Ich stimme natürlich zu, dass der Mensch Nahrungsmittel zum Leben braucht. Doch warum nun für 7 % Quark plädieren? Quark ist ein substituierbares Produkt. Sie wollen keine 19 % bezahlen? Dann machen sie sich den Quark selber, mit einer 7 % Milch.

 

 

 

 

Doch sind Frauenhygieneartikel substituierbar? Und braucht man sie zum Leben? Man kann natürlich sagen, dass keine Frau oder jegliches Lebewesen, welches menstruiert, sterben wird, wenn keine Binden vorhanden sind. Doch stellen Sie sich den Alltag einer Frau mal ohne Binden und Tampons vor. Das würde bedeuten, dass sie während des Zeitraums ihrer Periode, also durchschnittlich fünf Tage im Monat, nicht zur Arbeit, zur Schule, zum Sport oder an irgendwelchen anderen Freizeitaktivitäten teilnehmen können.

 


Klar, Not macht erfinderisch. Aber ist es so angenehm den ganzen Tag mit einem Knäul Klopapier in der Hose herum zu laufen? Fakt ist, dass es in vielen Entwicklungsländern noch der Fall ist, dass Mädchen während ihrer Tage nicht zur Schule gehen, aus Scham mit einem Blutverschmierten Rock aufzutauchen, weil in diesen Ländern keine Versorgung mit Frauenhygieneartikeln gewährleistet ist. Diese Mädchen verpassen dadurch wichtigen Unterrichtsstoff, und haben dadurch vor Allem bei der Berufswahl wieder einen Nachteil. Das heißt, dass sich Frauen hier in Europa sehr glücklich schätzen können, Zugang zu diesen Produkten zu haben.

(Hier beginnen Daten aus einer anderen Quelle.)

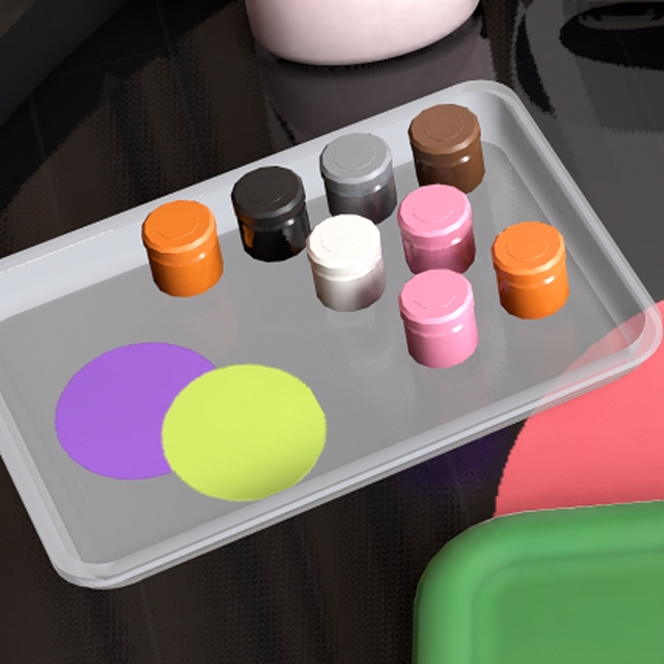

Doch warum müssen Frauen in fast jedem Land in Europa extra Geld drauf zahlen um nicht durch ihre Tage bloß gestellt zu werden?

 


Ein einziges vorstellbares Argument gibt es, welches dennoch nicht Grund genug ist. Die meisten Hygieneartikel werden aus Baumwolle und Plastik hergestellt. Und da diese Produkte Wegwerfartikel sind, könnte man sagen, man muss den Konsum mittels Sanktionen, im Sinne der Umwelt reduzieren. Dennoch ist dies nicht sinnvoll, da erstens: Frauen nicht wegen einer Steuer ihren Konsum verringern werden, und zweitens: selbst umweltfreundliche Alternativprodukte wie Menstruationstassen den normalen Umsatzsteuersatz aufweisen.

 

Frauenhygieneartikel sind nicht substituierbar! Und sie sollten deshalb nicht wie Luxusgüter besteuert werden. Wenn wir uns ein Leben ohne sie vorstellen, wirft uns das in Sachen Emanzipation weit zurück.

 

Das scheinen auch die EU-Mitgliedsstaaten begriffen zu haben. Denn vor Kurzem wurde auf dem EU-Gipfel beschlossen, dass es den Mitgliedsstaaten frei steht, selbst zu entscheiden, mit welchem Prozentsatz sie Frauenhygieneartikel besteuern wollen. Dies ist bereits ein Schritt in Richtung Gleichberechtigung und Gerechtigkeit, dennoch muss nun noch die deutsche Regierung davon überzeugt werden, diese Chance zu nutzen und den Steuersatz zu senken.